Photography, Japanese American internment focus of talk

James C. Curtis, professor emeritus of history, will speak about his book Discriminating Views: Documentary Photography and Japanese American Internment at 5 p.m., Thursday, Nov. 10, in 122 Memorial Hall on the University of Delaware’s Newark campus.

The lecture, which is free and open to the public, is sponsored by the Asian Studies Program and the Department of History.

Discriminating Views focuses on photographers hired by the U.S. War Relocation Authority during World War II. It shows how their images were shaped by the government’s need to explain and justify the evacuation, confinement and eventual resettlement of more than 110,000 Japanese Americans during the war.
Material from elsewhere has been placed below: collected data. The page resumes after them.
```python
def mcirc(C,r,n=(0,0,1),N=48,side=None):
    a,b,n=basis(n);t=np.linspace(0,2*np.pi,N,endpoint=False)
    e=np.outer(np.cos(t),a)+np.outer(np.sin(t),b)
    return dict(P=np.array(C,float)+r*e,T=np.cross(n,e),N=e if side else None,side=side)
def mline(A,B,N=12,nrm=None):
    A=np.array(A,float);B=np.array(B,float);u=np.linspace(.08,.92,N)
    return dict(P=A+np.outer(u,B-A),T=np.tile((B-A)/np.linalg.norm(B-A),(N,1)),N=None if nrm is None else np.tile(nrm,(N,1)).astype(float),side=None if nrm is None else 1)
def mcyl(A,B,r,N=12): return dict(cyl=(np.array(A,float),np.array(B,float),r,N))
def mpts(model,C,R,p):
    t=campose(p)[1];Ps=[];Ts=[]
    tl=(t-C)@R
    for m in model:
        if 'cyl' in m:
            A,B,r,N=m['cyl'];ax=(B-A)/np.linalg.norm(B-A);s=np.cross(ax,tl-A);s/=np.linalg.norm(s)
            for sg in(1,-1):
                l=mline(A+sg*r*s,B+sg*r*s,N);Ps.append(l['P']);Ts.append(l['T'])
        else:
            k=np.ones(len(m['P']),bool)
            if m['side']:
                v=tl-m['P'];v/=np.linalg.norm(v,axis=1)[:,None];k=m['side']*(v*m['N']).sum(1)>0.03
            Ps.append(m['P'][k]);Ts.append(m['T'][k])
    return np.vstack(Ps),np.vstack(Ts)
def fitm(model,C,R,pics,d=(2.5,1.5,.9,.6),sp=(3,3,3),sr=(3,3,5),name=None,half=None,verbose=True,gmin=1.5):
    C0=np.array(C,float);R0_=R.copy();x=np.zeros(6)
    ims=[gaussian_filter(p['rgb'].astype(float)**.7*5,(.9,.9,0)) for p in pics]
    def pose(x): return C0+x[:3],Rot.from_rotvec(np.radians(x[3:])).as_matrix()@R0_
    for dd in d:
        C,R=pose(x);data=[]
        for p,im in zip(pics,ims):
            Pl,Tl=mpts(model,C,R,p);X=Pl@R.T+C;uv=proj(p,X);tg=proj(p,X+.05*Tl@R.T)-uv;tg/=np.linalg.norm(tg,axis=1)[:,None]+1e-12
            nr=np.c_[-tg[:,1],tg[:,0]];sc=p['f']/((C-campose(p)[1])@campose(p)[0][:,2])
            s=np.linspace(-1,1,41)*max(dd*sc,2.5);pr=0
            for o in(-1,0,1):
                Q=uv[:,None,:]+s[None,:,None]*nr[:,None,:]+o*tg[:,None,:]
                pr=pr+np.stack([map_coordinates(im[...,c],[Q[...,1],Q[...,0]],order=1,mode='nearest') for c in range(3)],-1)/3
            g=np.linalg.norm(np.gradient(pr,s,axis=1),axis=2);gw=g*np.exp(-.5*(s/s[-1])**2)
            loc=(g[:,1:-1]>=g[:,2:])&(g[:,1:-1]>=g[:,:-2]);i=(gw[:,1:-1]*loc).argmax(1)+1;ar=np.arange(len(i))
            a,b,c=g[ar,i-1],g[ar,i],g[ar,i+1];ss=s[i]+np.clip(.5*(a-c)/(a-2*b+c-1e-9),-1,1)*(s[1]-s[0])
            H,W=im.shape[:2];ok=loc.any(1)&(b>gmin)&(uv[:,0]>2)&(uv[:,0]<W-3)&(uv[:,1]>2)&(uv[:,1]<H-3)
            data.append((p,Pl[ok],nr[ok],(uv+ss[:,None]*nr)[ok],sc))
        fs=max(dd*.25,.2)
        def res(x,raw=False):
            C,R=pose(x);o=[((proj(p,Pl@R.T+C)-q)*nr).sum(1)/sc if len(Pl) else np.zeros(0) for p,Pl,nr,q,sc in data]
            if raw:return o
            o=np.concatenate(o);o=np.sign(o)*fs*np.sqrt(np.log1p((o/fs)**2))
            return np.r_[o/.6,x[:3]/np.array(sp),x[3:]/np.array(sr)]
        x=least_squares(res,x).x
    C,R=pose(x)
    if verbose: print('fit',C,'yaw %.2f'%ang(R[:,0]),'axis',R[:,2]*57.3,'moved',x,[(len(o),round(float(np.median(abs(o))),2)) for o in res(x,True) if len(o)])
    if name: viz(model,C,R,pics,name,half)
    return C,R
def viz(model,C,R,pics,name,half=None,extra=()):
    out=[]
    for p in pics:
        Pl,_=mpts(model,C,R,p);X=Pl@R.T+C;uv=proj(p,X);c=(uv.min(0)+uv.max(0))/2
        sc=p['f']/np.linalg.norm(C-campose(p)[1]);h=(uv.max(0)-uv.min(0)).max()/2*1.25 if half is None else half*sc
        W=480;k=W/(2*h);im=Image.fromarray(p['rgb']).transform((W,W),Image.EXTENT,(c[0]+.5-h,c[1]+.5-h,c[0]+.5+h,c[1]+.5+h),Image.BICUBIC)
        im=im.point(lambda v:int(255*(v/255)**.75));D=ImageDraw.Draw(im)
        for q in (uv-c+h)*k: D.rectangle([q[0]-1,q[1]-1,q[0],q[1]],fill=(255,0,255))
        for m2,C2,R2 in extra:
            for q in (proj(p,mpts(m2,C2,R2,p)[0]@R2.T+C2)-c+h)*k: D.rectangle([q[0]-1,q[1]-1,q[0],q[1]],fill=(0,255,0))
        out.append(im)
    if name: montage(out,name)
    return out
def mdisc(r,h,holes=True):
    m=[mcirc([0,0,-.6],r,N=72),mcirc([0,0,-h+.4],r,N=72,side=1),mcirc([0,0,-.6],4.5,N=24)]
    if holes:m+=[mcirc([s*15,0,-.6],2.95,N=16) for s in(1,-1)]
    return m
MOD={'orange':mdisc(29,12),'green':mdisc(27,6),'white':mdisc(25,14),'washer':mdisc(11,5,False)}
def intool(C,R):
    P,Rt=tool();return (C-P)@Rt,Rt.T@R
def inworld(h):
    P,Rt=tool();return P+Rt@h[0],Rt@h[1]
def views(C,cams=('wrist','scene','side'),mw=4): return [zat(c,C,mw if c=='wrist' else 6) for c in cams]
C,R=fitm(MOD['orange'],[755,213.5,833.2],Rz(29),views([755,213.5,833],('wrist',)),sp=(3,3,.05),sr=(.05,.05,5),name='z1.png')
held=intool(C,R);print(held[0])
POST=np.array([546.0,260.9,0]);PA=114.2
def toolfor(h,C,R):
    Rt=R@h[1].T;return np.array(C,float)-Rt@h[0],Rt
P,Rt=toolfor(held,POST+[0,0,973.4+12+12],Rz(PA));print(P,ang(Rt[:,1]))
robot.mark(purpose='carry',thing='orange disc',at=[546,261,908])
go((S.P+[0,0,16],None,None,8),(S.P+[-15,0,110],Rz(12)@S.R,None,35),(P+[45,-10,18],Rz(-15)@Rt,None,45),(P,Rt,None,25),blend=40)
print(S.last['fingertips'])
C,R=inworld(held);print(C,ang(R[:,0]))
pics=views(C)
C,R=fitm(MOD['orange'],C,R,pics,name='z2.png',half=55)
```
Curtis, a former director of UD’s Winterthur Program in American Material Culture, led efforts to create the University’s History Media Center in 1970 and to establish a curriculum in visual history. A course titled “Images of Race and Ethnicity in American Culture” and a graduate seminar in material culture theory provided important forums for the development of Discriminating Views.

Curtis’ previous books include The Fox at Bay: Martin Van Buren and the Presidency, Andrew Jackson and the Search for Vindication and Mind’s Eye, Mind’s Truth: FSA Photography Reconsidered. He is co-editor of The Black Experience in America: Selected Essays.